The Impact of FDA Tobacco Legislation on State Tobacco Control Efforts - June 29th, 2009
Information provided by the Campaign for Tobacco-Free Kids:
The FDA tobacco legislation signed into law preserves the rights of states to raise tobacco tax rates, implement and enforce comprehensive smoke-free laws, adequately fund strong state tobacco prevention programs, enhance access to smoking cessation, and take any actions to restrict the sale and distribution of tobacco products. It also expands what states can do to prohibit or restrict tobacco product marketing.
Consistent with the way the FDA regulates other products under its jurisdiction, the passage of the legislation will block states from taking action specifically to regulate the structure of any tobacco product that is subject to FDA regulation – except that states are left free to pass any fire-safe cigarette laws.
The FDA tobacco legislation, once fully implemented, will establish a range of new marketing restrictions and other measures that will apply nationwide to complement state tobacco prevention efforts and will provide assistance to states to implement their laws restricting sales to youth.
Expanded State Authority to Restrict Cigarette Advertising and Promotion. For many years, the Federal Cigarette Labeling and Advertising Act (FCLAA) has preempted states from taking any action, for health purposes, to restrict cigarette advertising or promotion. The passage of the FDA bill changes that by newly allowing states to restrict or regulate the time, place and manner (but not the content) of any cigarette advertising or promotions.
Among other things, states may now for the first time, to the extent permitted under the First Amendment, take action to do such things as:
• Supplement the new FDA requirement that all retail ads for cigarettes and smokeless consist only of black text on white background by applying the same restrictions to cigar and other tobacco product ads;
• Restrict or eliminate “power walls” of cigarettes being offered for sale at retail outlets (which will be the only remaining presentation of cigarette brand logos, labels and colors in retail outlets after the FDA black-text-on-white-background restriction goes into effect);
• Limit the number or size of tobacco product ads at retail outlets; or
• Require that all tobacco products or tobacco product ads be kept away from cash registers in order to reduce impulse purchases by smokers trying to quit.
As noted above, the states will still have to comply with First Amendment protections for commercial speech. This requires creating a strong legislative history and a substantial evidentiary record that shows that the restrictions address a form of marketing that is of legitimate government concern and that the regulation will directly advance the substantial government interest of preventing youth tobacco use, reducing adult tobacco use or otherwise protecting and promoting public health. It is also necessary to show that the regulations will leave tobacco companies still reasonably able to communicate truthful information to their legal adult customers; and are reasonably related to the government interests they seek to address.
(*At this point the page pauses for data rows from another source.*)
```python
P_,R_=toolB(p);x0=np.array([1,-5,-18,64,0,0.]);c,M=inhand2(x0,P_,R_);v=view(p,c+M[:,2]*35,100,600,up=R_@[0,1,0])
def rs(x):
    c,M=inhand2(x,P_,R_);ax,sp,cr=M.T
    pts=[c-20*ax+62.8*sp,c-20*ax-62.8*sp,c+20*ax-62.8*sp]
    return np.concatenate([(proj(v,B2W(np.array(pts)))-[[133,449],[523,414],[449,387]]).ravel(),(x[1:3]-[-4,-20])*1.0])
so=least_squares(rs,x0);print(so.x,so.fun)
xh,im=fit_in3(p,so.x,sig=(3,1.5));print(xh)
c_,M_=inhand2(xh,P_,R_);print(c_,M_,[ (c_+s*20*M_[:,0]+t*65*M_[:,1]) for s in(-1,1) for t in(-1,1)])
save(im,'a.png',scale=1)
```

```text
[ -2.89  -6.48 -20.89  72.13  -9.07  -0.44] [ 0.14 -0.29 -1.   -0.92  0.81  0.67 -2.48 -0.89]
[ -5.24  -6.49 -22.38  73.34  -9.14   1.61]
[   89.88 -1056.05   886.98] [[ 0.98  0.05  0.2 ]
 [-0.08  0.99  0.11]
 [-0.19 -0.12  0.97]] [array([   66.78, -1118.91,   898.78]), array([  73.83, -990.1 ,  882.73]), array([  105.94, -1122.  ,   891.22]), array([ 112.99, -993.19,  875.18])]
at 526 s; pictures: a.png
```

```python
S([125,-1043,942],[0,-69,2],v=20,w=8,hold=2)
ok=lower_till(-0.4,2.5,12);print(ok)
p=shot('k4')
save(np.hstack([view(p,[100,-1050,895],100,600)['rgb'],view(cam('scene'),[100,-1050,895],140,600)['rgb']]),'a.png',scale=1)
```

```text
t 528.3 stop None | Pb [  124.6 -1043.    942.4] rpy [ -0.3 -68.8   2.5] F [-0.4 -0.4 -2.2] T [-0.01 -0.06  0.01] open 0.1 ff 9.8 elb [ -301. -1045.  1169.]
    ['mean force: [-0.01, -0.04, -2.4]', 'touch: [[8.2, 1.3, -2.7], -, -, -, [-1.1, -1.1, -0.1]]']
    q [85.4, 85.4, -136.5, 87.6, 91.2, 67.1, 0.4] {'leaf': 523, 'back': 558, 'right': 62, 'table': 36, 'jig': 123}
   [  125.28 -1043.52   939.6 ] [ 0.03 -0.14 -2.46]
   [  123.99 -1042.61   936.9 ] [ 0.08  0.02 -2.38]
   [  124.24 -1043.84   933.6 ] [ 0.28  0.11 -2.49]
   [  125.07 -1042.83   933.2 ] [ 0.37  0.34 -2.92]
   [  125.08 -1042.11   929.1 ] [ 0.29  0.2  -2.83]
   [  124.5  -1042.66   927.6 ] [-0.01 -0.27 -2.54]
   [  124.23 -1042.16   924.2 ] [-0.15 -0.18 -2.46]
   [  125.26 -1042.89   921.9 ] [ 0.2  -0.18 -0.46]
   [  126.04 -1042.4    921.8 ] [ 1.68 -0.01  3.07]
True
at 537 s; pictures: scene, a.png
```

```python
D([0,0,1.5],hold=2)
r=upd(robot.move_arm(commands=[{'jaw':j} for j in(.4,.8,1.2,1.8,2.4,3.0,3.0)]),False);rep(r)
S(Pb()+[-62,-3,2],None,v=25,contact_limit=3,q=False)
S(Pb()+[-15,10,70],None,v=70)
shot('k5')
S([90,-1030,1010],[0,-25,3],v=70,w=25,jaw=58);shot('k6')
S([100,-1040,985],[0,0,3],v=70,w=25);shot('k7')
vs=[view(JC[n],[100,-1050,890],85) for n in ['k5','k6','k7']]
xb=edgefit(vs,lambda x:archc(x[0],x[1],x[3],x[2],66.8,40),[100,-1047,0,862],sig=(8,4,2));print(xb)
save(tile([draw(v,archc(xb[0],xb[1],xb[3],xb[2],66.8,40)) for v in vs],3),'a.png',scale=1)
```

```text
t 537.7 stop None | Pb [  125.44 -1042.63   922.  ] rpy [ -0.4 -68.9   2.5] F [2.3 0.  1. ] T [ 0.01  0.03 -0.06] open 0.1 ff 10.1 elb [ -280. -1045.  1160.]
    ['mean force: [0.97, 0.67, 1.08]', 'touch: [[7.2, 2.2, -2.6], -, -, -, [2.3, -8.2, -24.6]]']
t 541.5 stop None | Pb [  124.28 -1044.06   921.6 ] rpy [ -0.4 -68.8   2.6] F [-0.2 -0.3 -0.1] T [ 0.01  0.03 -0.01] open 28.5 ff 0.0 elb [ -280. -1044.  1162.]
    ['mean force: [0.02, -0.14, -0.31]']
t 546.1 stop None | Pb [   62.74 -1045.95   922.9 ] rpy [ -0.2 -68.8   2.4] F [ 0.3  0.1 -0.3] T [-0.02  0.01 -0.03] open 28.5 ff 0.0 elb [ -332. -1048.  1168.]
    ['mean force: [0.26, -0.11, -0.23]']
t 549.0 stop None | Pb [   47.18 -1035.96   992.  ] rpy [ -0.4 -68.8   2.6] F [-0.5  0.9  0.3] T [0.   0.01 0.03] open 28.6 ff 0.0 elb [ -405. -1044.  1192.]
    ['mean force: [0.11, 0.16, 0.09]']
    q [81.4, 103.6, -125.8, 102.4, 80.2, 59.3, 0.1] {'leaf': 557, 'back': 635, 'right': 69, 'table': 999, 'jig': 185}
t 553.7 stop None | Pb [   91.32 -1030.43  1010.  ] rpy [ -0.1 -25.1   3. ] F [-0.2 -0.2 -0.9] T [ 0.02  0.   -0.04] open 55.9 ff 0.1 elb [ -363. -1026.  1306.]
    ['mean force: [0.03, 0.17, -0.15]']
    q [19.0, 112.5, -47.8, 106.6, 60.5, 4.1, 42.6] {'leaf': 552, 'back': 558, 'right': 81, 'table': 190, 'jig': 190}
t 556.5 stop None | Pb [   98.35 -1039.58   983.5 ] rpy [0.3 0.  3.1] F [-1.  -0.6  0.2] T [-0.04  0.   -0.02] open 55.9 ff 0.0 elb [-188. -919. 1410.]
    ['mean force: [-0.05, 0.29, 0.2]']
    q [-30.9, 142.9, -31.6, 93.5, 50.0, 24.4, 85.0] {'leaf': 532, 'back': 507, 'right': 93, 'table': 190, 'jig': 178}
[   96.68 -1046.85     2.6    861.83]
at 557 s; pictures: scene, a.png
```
No Impact on the Forms of State Tobacco Control Activity that States have Traditionally Exercised. With the passage of the FDA tobacco legislation, state and local governments remain free to pursue those key policies – such as smoke-free laws, restrictions on sales to youth and other sales restrictions, tobacco tax increases, increased tobacco prevention program funding, and enhanced access to tobacco cessation services – that states have used to prevent and reduce tobacco use. More broadly, the FDA legislation also does nothing to restrict states from adopting and enforcing measures to restrict youth or adult access to tobacco products or to do anything else to regulate or restrict the sale, distribution, and possession of tobacco products. The legislation leaves the states free to prohibit the sale of cigarettes or any other tobacco products, either totally, to persons of any age, to change the age of sale or to restrict sales to just at certain specified locations (e.g., by prohibiting sales at pharmacies or other health facilities, or at college campuses or any other locations frequented by youth).
Limits on State Regulation of the Tobacco Products Themselves. As with the laws giving FDA authority to regulate other products, the passage of the FDA tobacco legislation will provide FDA with exclusive authority in such areas as establishing tobacco product standards, prohibiting adulterated or misbranded tobacco products, establishing labeling requirements, implementing and enforcing manufacturing standards, and regulating modified risk tobacco products. These provisions remove state authority in these areas for products for which FDA jurisdiction has been asserted under the Act – in order to provide for consistent national standards. But the bill does expressly allow states to continue to pass and enforce state “fire-safe” cigarette laws; and the states are left free to impose additional reporting requirements (including ingredient disclosures) on tobacco product manufacturers if there is any information FDA was not getting or not sharing that the states consider useful to have.
The authority of the FDA to regulate the product itself is one of the most important provisions of the bill because it gives the agency the authority to do such things as require changes to existing or new products to make them less harmful or less addictive. Because such product regulation is complex and requires considerable oversight and testing expertise and capacity, the states have not regulated the content of tobacco products (beyond “fire-safe” cigarette laws and bans on flavored cigarettes).